Complete Response Letter for AVT 02 biosimilar candidate for Humira – Alvotech

Alvotech announced that the FDA has issued a complete response letter (CRL) for Alvotech’s second Biologics License Application (BLA) for AVT 02, a high-concentration biosimilar candidate for Humira (adalimumab).

As the second of two BLAs submitted for AVT 02, this BLA contained data to support approval as a high-concentration biosimilar and additional information to support the interchangeability designation.
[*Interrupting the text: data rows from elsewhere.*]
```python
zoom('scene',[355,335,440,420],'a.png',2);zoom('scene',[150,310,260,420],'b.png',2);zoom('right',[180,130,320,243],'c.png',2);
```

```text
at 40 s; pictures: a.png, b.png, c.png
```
The CRL noted that certain deficiencies, which were conveyed following the FDA’s reinspection of the company’s Reykjavik facility that concluded in March 2023, must be satisfactorily resolved before the application can be approved. No other deficiencies in the application were noted by the FDA. Alvotech intends to resubmit a BLA for AVT 02, including data supporting an interchangeability designation, to the FDA, which would trigger a six-month review period and a new Biosimilar User Fee Act (BsUFA) data.

Due to the expected delay in the potential approval of AVT 02 in the US, as a result of the communication received from the FDA, Alvotech will explore options to raise additional capital, in order to continue advancing pipeline development in the near-term. In addition to AVT 02, the company is currently developing a pipeline of 7 disclosed and 3 undisclosed biosimilar candidates.